Published 17 Sep 2024 in eess.SY and cs.SY | (2409.11171v1)

Abstract: Control barrier function (CBF)-based safety filters are used to certify and modify potentially unsafe control inputs to a system such as those provided by a reinforcement learning agent or a non-expert user. In this context, safety is defined as the satisfaction of state constraints. Originally designed for continuous-time systems, CBF safety filters typically assume that the system's relative degree is well-defined and is constant across the domain; however, this assumption is restrictive and rarely verified -- even linear system dynamics with a quadratic CBF candidate may not satisfy this assumption. In real-world applications, continuous-time CBF safety filters are implemented in discrete time, exacerbating issues related to violating the condition on the relative degree.

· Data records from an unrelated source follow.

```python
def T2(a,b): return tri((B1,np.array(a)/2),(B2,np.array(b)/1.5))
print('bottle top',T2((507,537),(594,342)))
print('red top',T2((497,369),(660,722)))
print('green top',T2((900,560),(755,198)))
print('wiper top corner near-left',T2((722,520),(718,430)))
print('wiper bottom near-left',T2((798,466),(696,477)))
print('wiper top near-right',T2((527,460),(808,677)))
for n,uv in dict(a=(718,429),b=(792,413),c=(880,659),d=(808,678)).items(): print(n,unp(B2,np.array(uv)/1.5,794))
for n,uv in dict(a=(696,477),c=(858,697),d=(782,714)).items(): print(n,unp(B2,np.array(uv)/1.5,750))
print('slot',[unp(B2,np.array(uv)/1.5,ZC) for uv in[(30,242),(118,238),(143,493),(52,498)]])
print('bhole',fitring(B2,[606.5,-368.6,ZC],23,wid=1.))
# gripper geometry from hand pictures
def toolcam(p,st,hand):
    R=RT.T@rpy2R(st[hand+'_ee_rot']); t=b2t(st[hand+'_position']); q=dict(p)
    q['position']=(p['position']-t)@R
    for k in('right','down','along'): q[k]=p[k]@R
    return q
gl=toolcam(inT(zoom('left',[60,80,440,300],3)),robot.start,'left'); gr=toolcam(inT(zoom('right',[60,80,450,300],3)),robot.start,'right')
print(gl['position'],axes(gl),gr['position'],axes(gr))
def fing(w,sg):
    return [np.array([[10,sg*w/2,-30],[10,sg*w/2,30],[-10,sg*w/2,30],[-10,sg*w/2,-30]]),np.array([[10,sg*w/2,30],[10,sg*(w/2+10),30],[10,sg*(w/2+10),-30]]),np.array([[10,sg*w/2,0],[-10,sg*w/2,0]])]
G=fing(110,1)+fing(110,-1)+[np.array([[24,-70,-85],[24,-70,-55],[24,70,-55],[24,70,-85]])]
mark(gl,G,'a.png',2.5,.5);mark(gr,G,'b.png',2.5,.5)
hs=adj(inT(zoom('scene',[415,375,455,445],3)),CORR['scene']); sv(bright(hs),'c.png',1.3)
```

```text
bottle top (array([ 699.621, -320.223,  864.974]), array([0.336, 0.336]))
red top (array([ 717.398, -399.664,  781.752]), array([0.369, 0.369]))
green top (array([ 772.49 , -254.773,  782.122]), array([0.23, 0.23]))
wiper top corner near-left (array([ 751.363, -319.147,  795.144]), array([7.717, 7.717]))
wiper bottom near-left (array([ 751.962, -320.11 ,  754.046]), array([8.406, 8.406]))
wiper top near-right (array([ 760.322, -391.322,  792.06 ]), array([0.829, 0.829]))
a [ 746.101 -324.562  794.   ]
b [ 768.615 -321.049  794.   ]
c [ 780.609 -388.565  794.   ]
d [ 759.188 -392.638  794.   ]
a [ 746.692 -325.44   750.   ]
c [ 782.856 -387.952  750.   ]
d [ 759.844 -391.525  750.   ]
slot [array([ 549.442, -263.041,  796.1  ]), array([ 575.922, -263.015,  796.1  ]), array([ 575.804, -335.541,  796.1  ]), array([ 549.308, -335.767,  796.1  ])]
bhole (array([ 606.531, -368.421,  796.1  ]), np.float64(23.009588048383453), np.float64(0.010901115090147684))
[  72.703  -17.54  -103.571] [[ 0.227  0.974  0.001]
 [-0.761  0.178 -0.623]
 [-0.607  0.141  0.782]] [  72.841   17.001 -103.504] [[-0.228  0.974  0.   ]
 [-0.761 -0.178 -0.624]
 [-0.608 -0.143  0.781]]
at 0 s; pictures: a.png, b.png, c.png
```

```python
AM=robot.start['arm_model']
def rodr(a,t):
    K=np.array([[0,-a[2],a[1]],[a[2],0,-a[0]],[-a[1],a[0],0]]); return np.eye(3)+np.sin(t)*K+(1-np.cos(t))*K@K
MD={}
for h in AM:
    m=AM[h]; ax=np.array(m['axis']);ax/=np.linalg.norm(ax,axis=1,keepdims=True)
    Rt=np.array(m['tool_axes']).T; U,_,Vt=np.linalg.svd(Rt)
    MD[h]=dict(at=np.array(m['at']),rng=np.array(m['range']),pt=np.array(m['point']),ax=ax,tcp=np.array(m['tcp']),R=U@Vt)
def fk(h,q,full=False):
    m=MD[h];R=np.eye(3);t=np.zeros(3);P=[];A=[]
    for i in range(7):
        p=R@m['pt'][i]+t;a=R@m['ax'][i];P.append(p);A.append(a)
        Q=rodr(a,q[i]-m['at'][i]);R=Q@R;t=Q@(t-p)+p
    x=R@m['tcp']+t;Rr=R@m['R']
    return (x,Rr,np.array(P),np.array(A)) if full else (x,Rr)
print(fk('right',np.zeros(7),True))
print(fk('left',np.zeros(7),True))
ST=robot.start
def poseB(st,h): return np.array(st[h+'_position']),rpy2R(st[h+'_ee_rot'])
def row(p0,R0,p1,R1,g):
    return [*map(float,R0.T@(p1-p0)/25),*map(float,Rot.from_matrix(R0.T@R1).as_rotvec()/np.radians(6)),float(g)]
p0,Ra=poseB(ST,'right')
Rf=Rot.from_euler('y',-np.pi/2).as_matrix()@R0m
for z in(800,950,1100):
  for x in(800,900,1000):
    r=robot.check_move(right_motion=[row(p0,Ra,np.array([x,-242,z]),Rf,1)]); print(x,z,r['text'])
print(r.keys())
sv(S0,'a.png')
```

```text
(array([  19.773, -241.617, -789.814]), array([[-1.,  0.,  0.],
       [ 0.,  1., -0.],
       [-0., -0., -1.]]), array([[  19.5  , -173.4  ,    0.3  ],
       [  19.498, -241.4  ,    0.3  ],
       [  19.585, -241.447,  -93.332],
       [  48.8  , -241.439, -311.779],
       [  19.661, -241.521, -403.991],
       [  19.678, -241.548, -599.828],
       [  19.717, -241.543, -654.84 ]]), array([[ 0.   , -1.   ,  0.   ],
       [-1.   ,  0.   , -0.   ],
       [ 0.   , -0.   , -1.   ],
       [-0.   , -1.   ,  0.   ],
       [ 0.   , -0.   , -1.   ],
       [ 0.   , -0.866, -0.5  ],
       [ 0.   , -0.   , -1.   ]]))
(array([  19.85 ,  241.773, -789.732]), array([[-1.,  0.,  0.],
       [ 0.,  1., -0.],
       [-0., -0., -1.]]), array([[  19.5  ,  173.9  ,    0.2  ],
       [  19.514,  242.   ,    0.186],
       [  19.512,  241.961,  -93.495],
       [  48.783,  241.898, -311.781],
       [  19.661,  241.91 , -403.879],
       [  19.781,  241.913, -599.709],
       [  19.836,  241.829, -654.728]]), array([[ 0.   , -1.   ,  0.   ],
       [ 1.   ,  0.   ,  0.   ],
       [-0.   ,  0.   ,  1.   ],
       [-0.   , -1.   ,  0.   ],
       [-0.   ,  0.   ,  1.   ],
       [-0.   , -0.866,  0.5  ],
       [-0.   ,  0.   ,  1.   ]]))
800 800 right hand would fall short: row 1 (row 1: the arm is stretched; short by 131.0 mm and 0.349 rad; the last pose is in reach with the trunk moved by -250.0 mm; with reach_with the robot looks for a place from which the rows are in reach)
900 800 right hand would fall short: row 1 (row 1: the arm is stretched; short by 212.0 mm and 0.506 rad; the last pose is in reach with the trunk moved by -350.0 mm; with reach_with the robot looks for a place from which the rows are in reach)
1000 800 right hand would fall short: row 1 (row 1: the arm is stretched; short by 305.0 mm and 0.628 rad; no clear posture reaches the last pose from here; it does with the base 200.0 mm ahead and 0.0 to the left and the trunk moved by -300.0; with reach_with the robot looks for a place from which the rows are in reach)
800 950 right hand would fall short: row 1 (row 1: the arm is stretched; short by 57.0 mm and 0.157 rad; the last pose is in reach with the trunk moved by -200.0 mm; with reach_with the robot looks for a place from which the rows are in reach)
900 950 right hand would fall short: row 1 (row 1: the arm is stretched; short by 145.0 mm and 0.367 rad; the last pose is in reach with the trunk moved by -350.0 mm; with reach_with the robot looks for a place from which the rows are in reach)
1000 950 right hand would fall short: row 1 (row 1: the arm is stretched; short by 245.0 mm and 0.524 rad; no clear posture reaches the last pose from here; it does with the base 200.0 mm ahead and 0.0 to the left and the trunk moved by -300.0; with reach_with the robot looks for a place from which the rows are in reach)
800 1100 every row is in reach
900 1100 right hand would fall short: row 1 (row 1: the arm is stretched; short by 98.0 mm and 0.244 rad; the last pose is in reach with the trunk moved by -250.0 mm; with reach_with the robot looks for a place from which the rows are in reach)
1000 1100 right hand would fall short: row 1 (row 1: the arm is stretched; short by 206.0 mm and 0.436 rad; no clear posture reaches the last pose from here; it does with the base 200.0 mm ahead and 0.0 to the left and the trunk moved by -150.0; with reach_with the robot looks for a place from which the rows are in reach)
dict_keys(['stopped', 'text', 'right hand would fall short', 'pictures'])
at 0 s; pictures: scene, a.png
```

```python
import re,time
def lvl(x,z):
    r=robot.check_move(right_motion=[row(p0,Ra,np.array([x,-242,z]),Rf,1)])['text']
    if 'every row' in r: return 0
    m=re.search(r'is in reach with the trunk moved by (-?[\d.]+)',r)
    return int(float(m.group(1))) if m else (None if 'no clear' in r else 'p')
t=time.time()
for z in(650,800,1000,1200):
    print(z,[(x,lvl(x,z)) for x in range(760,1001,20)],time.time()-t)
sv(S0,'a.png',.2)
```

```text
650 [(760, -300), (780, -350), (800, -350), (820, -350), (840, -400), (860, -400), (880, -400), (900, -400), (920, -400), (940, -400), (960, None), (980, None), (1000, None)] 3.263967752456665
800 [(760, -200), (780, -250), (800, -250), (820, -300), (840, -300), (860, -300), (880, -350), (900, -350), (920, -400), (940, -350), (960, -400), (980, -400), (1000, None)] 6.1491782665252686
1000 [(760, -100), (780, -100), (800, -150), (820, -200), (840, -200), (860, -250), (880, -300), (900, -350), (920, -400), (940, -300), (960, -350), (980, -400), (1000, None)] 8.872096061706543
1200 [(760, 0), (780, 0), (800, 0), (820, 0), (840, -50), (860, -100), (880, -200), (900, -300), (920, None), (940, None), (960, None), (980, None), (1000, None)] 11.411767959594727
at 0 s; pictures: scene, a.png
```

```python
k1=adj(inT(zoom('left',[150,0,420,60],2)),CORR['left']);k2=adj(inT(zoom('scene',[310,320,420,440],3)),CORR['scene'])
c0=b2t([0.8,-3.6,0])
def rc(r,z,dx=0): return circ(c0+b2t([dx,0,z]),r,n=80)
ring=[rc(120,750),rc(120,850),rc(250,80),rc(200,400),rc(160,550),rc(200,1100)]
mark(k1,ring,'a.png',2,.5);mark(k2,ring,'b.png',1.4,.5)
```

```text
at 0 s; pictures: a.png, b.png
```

These violations can lead to the safety filter being unconstrained (any control input may be certified) for a finite time interval and result in chattering issues and constraint violations. We propose an alternative formulation to address these challenges. Specifically, we present a theoretically sound method that employs multiple CBFs to generate bounded control inputs at each state within the safe set, thereby preventing incorrect certification of arbitrary control inputs. Using this approach, we derive conditions on the maximum sampling time to ensure safety in discrete-time implementations. We demonstrate the effectiveness of our proposed method through simulations and real-world quadrotor experiments, successfully preventing chattering and constraint violations. Finally, we discuss the implications of violating the relative degree condition on CBF synthesis and learning-based CBF methods.